TIMELY: Texas Baptist Men doubles original goal, providing 100,000 meals to unemployed Texans during COVID-19 disaster

Ministry helps church food pantries meet surging hunger needs because of COVID unemployment

DALLAS, May 14, 2020 (GLOBE NEWSWIRE) -- Texas Baptist Men, one of the state’s premiere disaster relief organizations, is providing 100,000 meals for Texans who are suddenly unemployed during the COVID-19 pandemic – double its original goal.

The ministry created its first virtual feeding team, dubbed “the biggest feeding unit in TBM history,” to multiply the capacity of church-based food pantries and ministries across the state that are struggling to keep up with demand for food as Texas unemployment has skyrocketed to levels not seen in decades.

Within hours of launching TBM Feeding Texans, the organization already had 40 percent of the funds needed to meet the 50,000 meal goal.

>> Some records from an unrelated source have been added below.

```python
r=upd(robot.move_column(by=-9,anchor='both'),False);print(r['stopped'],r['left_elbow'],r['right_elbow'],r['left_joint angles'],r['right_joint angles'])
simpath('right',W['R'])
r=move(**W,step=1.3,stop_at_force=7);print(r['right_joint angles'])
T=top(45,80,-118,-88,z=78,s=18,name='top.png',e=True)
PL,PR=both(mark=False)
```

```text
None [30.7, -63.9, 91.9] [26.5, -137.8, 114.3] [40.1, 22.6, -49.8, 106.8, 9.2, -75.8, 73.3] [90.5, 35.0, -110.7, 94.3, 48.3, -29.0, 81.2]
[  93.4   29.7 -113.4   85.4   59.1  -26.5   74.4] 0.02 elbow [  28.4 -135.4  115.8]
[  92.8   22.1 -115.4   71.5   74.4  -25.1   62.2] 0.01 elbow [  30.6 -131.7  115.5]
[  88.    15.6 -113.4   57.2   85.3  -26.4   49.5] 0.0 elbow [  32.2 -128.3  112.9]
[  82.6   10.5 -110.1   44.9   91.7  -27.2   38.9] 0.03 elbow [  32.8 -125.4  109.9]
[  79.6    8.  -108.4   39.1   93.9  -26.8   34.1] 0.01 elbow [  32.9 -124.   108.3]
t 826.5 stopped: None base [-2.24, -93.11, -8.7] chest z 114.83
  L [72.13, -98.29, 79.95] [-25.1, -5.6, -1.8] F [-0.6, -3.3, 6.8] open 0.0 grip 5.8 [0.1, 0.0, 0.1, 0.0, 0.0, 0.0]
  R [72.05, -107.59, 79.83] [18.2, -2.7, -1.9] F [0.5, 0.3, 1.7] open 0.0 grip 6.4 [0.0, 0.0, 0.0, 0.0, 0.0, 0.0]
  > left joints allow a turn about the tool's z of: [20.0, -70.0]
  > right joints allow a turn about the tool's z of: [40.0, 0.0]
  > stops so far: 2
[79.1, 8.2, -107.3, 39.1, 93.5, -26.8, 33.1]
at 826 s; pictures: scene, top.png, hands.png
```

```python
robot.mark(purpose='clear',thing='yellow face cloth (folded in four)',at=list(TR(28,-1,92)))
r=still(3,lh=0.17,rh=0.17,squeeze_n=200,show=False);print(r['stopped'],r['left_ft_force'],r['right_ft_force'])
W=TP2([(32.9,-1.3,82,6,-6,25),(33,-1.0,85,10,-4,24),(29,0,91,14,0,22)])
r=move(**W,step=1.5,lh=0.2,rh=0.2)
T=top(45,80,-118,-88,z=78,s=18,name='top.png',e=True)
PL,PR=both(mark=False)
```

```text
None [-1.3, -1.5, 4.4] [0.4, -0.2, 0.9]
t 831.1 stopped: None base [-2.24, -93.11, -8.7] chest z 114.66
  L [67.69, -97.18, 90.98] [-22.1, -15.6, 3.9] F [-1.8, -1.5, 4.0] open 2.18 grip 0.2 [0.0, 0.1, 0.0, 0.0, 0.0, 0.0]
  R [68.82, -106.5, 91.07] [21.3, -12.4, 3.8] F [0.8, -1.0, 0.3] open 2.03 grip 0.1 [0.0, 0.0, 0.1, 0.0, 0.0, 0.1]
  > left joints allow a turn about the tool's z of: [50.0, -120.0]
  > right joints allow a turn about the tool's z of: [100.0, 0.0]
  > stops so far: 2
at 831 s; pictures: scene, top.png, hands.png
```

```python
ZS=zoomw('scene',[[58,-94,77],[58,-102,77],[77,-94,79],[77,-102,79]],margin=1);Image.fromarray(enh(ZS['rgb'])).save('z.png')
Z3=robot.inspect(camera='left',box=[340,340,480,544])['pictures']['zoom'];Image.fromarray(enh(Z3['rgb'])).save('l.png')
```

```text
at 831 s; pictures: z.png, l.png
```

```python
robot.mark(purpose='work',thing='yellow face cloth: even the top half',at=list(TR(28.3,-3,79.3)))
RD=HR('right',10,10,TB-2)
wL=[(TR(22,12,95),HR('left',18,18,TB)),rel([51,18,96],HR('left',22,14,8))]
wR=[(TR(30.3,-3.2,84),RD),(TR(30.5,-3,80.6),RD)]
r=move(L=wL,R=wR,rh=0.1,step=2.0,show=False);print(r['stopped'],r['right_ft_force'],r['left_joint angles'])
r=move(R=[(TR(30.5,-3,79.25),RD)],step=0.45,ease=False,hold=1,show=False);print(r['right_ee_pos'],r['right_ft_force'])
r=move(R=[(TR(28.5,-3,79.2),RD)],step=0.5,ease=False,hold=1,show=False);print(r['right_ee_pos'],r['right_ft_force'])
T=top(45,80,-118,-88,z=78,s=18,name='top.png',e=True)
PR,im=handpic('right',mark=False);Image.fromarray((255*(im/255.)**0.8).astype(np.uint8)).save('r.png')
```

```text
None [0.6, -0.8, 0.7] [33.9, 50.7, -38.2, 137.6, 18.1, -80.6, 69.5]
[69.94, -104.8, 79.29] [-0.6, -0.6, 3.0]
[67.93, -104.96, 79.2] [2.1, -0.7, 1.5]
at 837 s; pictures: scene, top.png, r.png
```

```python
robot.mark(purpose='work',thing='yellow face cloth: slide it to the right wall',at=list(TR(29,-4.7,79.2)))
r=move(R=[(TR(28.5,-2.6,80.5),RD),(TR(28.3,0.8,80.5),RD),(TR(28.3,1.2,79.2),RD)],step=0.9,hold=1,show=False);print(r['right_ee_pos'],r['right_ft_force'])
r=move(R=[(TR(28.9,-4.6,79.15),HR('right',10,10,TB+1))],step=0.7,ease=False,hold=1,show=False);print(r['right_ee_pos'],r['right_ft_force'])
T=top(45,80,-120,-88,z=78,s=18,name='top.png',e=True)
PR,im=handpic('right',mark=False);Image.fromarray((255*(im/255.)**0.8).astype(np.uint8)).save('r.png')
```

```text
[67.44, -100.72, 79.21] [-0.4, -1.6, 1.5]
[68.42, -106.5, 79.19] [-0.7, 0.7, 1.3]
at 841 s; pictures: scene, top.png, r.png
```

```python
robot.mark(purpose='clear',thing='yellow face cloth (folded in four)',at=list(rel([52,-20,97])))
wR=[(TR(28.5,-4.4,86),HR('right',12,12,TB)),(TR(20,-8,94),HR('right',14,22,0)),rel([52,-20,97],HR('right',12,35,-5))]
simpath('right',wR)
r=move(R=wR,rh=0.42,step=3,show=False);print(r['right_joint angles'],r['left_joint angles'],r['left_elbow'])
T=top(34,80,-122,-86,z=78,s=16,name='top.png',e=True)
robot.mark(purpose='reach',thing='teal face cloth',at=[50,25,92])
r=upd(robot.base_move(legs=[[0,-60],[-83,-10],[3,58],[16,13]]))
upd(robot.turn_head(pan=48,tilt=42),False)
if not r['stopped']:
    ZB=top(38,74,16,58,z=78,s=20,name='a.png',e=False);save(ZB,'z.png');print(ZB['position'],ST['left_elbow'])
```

Donations, all of which are being used by ministries to purchase food, continued pouring in. Earlier this week, funding surpassed the goal and kept climbing, empowering the ministry to help churches to share Christ’s love with more people.

“All of us know someone who has had their hours cut, been furloughed or been even laid off during the COVID disaster,” Texas Baptist Men Chief Executive Officer Mickey Lenamon said. “People who have never needed to reach out for help suddenly have no other option. We all know the need across the state.

“Members of the TBM family gave sacrificially to help their fellow Texans in need. Christ commands us to care for the hungry in their time of need, and friends, families and churches are seeking to live out that teaching through TBM.”

Texas Baptist Men already has distributed 50,000 meals and is in the process of distributing the other 50,000. The meals are helping struggling families in nearly every major city in Texas, including Abilene, Amarillo, Del Rio, Dallas, Fort Worth, Houston, Laredo, Lubbock, Midland, San Antonio, Sonora, Tyler, Waco and Weslaco. In several of these locations, TBM coupled the use of their vehicles and trailers with funds to double and even triple the outreach, empowering churches to meet the needs of more people.

Texas Baptist Men’s effort came at the perfect time, said Jeff Chadwick, executive director of Mission Centers of Houston. “Right now, this is so needed. We get all our food from the Houston Food Bank, and they’ve just been overrun by the major distributions. We’re finding food kind of hard to come by.”

The economic slowdown is even affecting people where the disease isn’t, such as Sutton County, which has had no confirmed COVID-19 cases. The downturn has impacted people there, sending them searching for assistance. TBM helped the Food and Resource Center of Sutton County with additional resources through First Baptist Church in Sonora.

“About 75 percent of our local economy is oil and gas. When that closed, we saw a big bump in families needing food,” said Matt Killough, pastor of First Baptist Church in Sonora.

Across the state, food distributions are opening up conversations with people that have never been to church. Individuals are asking church leaders to pray with them. Congregations are encountering on-going ministry opportunities.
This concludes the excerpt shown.